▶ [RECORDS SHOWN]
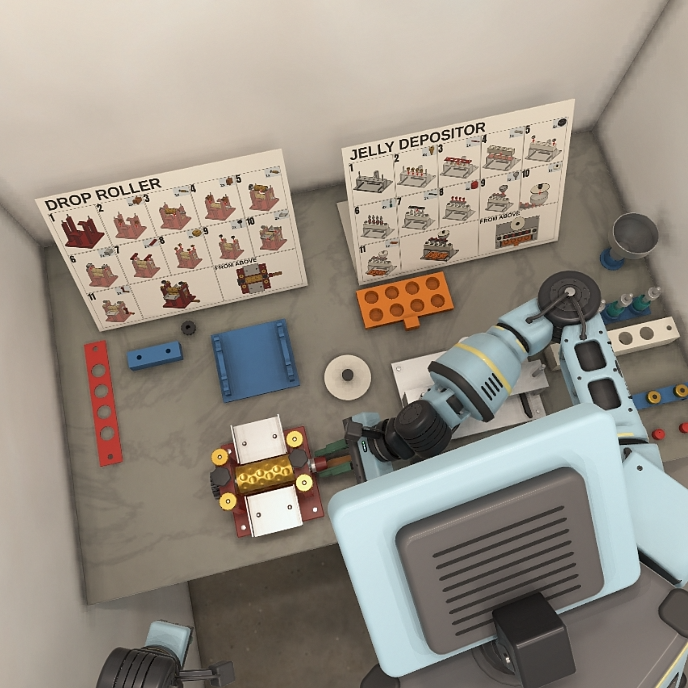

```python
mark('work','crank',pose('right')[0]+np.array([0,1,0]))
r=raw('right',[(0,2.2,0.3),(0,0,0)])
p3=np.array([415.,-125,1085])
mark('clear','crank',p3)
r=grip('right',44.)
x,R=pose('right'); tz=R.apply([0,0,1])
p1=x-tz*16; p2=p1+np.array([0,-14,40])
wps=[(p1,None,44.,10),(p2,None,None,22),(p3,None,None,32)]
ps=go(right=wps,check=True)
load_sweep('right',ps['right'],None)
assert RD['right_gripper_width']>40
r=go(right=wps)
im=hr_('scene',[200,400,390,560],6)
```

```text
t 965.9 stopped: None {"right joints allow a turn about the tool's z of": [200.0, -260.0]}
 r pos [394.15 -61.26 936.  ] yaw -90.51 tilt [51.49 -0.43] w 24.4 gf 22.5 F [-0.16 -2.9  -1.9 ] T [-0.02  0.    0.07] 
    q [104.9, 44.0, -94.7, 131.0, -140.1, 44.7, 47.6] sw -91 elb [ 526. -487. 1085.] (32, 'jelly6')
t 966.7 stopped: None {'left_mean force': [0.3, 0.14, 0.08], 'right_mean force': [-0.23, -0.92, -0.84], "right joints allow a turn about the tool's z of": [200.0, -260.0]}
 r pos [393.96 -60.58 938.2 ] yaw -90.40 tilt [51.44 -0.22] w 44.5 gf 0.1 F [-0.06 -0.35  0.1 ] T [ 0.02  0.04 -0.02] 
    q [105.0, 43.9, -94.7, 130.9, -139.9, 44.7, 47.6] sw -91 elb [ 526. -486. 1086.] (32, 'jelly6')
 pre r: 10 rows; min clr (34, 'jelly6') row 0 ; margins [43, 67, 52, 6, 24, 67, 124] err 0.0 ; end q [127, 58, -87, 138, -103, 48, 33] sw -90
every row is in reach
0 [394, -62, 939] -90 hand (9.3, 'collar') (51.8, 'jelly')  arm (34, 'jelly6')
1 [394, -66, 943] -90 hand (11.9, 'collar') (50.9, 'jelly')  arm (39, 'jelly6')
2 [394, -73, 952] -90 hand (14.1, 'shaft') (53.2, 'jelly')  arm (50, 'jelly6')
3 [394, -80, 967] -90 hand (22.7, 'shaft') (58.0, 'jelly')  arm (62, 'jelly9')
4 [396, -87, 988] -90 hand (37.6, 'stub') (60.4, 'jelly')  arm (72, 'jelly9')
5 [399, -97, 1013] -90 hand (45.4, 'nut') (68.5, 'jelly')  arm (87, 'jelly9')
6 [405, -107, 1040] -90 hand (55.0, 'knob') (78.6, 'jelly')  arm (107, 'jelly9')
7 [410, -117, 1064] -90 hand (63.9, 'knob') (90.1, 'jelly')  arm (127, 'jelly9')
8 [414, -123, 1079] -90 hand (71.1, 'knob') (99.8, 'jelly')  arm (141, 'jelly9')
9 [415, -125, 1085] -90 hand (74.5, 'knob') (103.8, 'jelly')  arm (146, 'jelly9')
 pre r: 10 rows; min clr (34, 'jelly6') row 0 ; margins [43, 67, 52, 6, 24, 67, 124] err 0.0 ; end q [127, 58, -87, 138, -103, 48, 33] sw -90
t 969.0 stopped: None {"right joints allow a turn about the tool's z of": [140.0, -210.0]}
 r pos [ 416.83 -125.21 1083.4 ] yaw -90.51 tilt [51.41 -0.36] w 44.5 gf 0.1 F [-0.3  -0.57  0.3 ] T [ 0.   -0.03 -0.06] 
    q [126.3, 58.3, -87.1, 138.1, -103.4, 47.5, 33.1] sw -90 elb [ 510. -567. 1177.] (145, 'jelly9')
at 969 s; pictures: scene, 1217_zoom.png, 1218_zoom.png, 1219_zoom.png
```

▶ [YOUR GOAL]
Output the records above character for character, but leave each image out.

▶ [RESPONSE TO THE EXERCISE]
```python
mark('work','crank',pose('right')[0]+np.array([0,1,0]))
r=raw('right',[(0,2.2,0.3),(0,0,0)])
p3=np.array([415.,-125,1085])
mark('clear','crank',p3)
r=grip('right',44.)
x,R=pose('right'); tz=R.apply([0,0,1])
p1=x-tz*16; p2=p1+np.array([0,-14,40])
wps=[(p1,None,44.,10),(p2,None,None,22),(p3,None,None,32)]
ps=go(right=wps,check=True)
load_sweep('right',ps['right'],None)
assert RD['right_gripper_width']>40
r=go(right=wps)
im=hr_('scene',[200,400,390,560],6)
```

```text
t 965.9 stopped: None {"right joints allow a turn about the tool's z of": [200.0, -260.0]}
 r pos [394.15 -61.26 936.  ] yaw -90.51 tilt [51.49 -0.43] w 24.4 gf 22.5 F [-0.16 -2.9  -1.9 ] T [-0.02  0.    0.07] 
    q [104.9, 44.0, -94.7, 131.0, -140.1, 44.7, 47.6] sw -91 elb [ 526. -487. 1085.] (32, 'jelly6')
t 966.7 stopped: None {'left_mean force': [0.3, 0.14, 0.08], 'right_mean force': [-0.23, -0.92, -0.84], "right joints allow a turn about the tool's z of": [200.0, -260.0]}
 r pos [393.96 -60.58 938.2 ] yaw -90.40 tilt [51.44 -0.22] w 44.5 gf 0.1 F [-0.06 -0.35  0.1 ] T [ 0.02  0.04 -0.02] 
    q [105.0, 43.9, -94.7, 130.9, -139.9, 44.7, 47.6] sw -91 elb [ 526. -486. 1086.] (32, 'jelly6')
 pre r: 10 rows; min clr (34, 'jelly6') row 0 ; margins [43, 67, 52, 6, 24, 67, 124] err 0.0 ; end q [127, 58, -87, 138, -103, 48, 33] sw -90
every row is in reach
0 [394, -62, 939] -90 hand (9.3, 'collar') (51.8, 'jelly')  arm (34, 'jelly6')
1 [394, -66, 943] -90 hand (11.9, 'collar') (50.9, 'jelly')  arm (39, 'jelly6')
2 [394, -73, 952] -90 hand (14.1, 'shaft') (53.2, 'jelly')  arm (50, 'jelly6')
3 [394, -80, 967] -90 hand (22.7, 'shaft') (58.0, 'jelly')  arm (62, 'jelly9')
4 [396, -87, 988] -90 hand (37.6, 'stub') (60.4, 'jelly')  arm (72, 'jelly9')
5 [399, -97, 1013] -90 hand (45.4, 'nut') (68.5, 'jelly')  arm (87, 'jelly9')
6 [405, -107, 1040] -90 hand (55.0, 'knob') (78.6, 'jelly')  arm (107, 'jelly9')
7 [410, -117, 1064] -90 hand (63.9, 'knob') (90.1, 'jelly')  arm (127, 'jelly9')
8 [414, -123, 1079] -90 hand (71.1, 'knob') (99.8, 'jelly')  arm (141, 'jelly9')
9 [415, -125, 1085] -90 hand (74.5, 'knob') (103.8, 'jelly')  arm (146, 'jelly9')
 pre r: 10 rows; min clr (34, 'jelly6') row 0 ; margins [43, 67, 52, 6, 24, 67, 124] err 0.0 ; end q [127, 58, -87, 138, -103, 48, 33] sw -90
t 969.0 stopped: None {"right joints allow a turn about the tool's z of": [140.0, -210.0]}
 r pos [ 416.83 -125.21 1083.4 ] yaw -90.51 tilt [51.41 -0.36] w 44.5 gf 0.1 F [-0.3  -0.57  0.3 ] T [ 0.   -0.03 -0.06] 
    q [126.3, 58.3, -87.1, 138.1, -103.4, 47.5, 33.1] sw -90 elb [ 510. -567. 1177.] (145, 'jelly9')
at 969 s; pictures: scene, 1217_zoom.png, 1218_zoom.png, 1219_zoom.png
```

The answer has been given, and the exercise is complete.